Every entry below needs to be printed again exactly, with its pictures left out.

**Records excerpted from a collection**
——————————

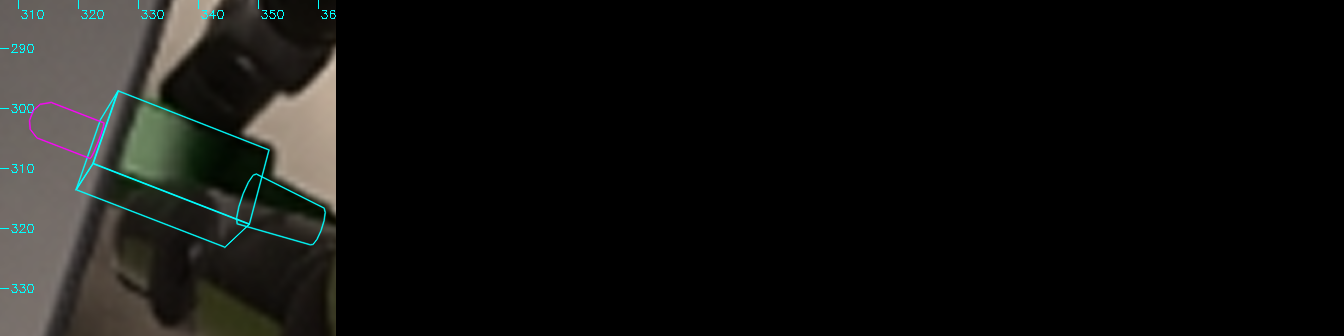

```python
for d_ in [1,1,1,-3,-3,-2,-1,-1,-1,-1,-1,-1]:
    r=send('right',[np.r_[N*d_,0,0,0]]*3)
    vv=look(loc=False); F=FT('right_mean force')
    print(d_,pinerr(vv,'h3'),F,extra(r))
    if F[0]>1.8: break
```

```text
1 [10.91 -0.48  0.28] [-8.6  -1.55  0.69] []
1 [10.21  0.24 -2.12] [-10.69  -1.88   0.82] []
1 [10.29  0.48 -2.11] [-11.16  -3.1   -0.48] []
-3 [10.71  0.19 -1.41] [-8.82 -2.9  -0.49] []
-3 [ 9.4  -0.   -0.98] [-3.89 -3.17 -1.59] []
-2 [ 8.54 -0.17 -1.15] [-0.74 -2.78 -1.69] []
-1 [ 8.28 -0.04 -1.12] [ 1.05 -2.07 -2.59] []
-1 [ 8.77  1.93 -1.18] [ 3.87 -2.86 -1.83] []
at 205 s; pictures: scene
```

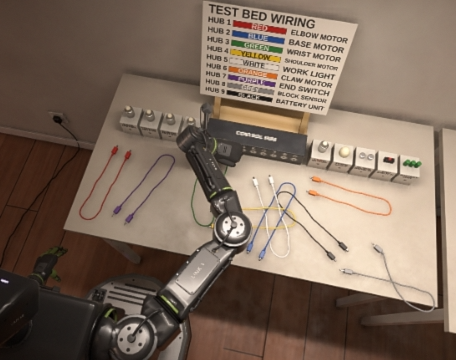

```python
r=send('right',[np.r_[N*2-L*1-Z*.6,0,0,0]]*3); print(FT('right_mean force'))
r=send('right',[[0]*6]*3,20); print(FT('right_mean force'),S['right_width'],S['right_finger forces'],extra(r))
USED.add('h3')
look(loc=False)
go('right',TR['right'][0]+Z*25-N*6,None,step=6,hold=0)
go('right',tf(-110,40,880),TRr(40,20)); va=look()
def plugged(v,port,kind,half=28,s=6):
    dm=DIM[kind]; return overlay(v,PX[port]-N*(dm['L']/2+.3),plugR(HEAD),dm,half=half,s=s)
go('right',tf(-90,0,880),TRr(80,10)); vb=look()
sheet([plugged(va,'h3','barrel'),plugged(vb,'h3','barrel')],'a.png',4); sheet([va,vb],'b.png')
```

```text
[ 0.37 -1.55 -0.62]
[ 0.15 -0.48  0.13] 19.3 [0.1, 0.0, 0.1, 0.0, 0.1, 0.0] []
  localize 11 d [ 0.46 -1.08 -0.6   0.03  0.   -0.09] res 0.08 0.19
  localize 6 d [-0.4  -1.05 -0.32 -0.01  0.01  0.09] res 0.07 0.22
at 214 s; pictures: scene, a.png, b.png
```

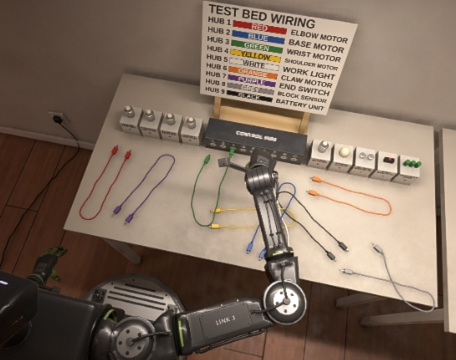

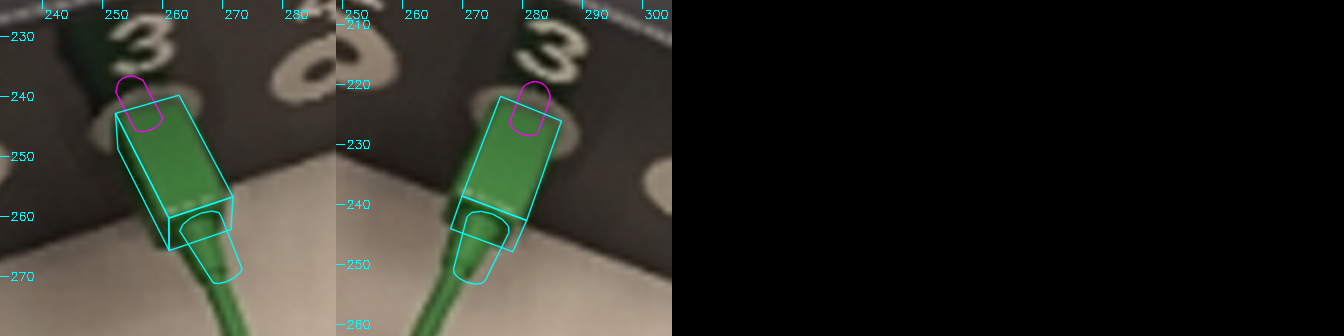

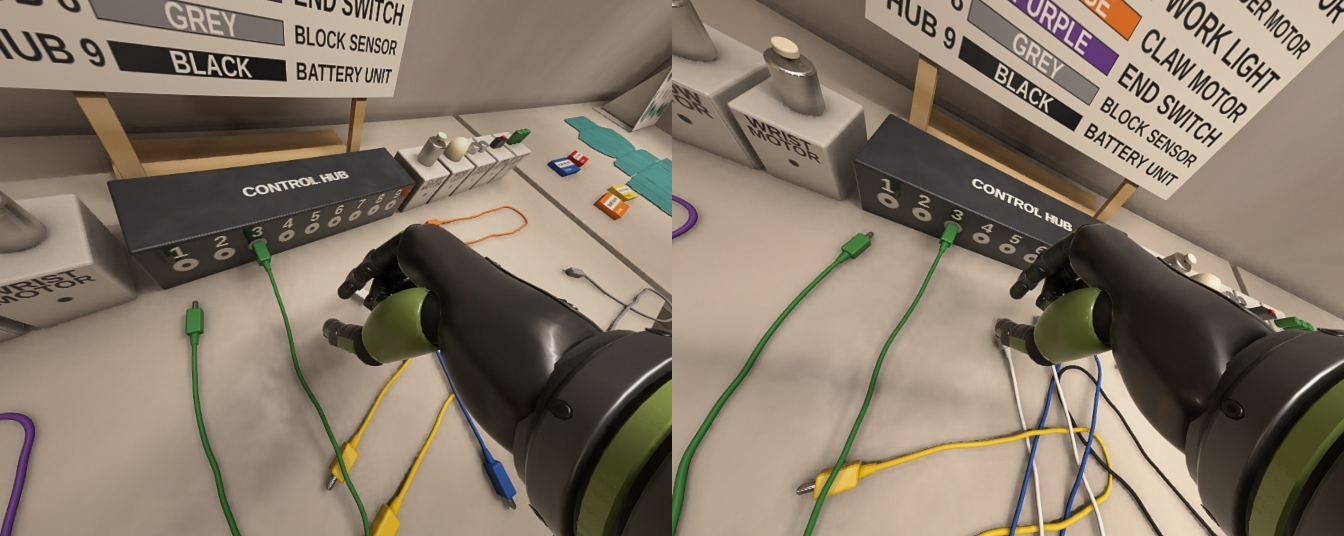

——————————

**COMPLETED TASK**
```python
for d_ in [1,1,1,-3,-3,-2,-1,-1,-1,-1,-1,-1]:
    r=send('right',[np.r_[N*d_,0,0,0]]*3)
    vv=look(loc=False); F=FT('right_mean force')
    print(d_,pinerr(vv,'h3'),F,extra(r))
    if F[0]>1.8: break
```

```text
1 [10.91 -0.48  0.28] [-8.6  -1.55  0.69] []
1 [10.21  0.24 -2.12] [-10.69  -1.88   0.82] []
1 [10.29  0.48 -2.11] [-11.16  -3.1   -0.48] []
-3 [10.71  0.19 -1.41] [-8.82 -2.9  -0.49] []
-3 [ 9.4  -0.   -0.98] [-3.89 -3.17 -1.59] []
-2 [ 8.54 -0.17 -1.15] [-0.74 -2.78 -1.69] []
-1 [ 8.28 -0.04 -1.12] [ 1.05 -2.07 -2.59] []
-1 [ 8.77  1.93 -1.18] [ 3.87 -2.86 -1.83] []
at 205 s; pictures: scene
```


```python
r=send('right',[np.r_[N*2-L*1-Z*.6,0,0,0]]*3); print(FT('right_mean force'))
r=send('right',[[0]*6]*3,20); print(FT('right_mean force'),S['right_width'],S['right_finger forces'],extra(r))
USED.add('h3')
look(loc=False)
go('right',TR['right'][0]+Z*25-N*6,None,step=6,hold=0)
go('right',tf(-110,40,880),TRr(40,20)); va=look()
def plugged(v,port,kind,half=28,s=6):
    dm=DIM[kind]; return overlay(v,PX[port]-N*(dm['L']/2+.3),plugR(HEAD),dm,half=half,s=s)
go('right',tf(-90,0,880),TRr(80,10)); vb=look()
sheet([plugged(va,'h3','barrel'),plugged(vb,'h3','barrel')],'a.png',4); sheet([va,vb],'b.png')
```

```text
[ 0.37 -1.55 -0.62]
[ 0.15 -0.48  0.13] 19.3 [0.1, 0.0, 0.1, 0.0, 0.1, 0.0] []
  localize 11 d [ 0.46 -1.08 -0.6   0.03  0.   -0.09] res 0.08 0.19
  localize 6 d [-0.4  -1.05 -0.32 -0.01  0.01  0.09] res 0.07 0.22
at 214 s; pictures: scene, a.png, b.png
```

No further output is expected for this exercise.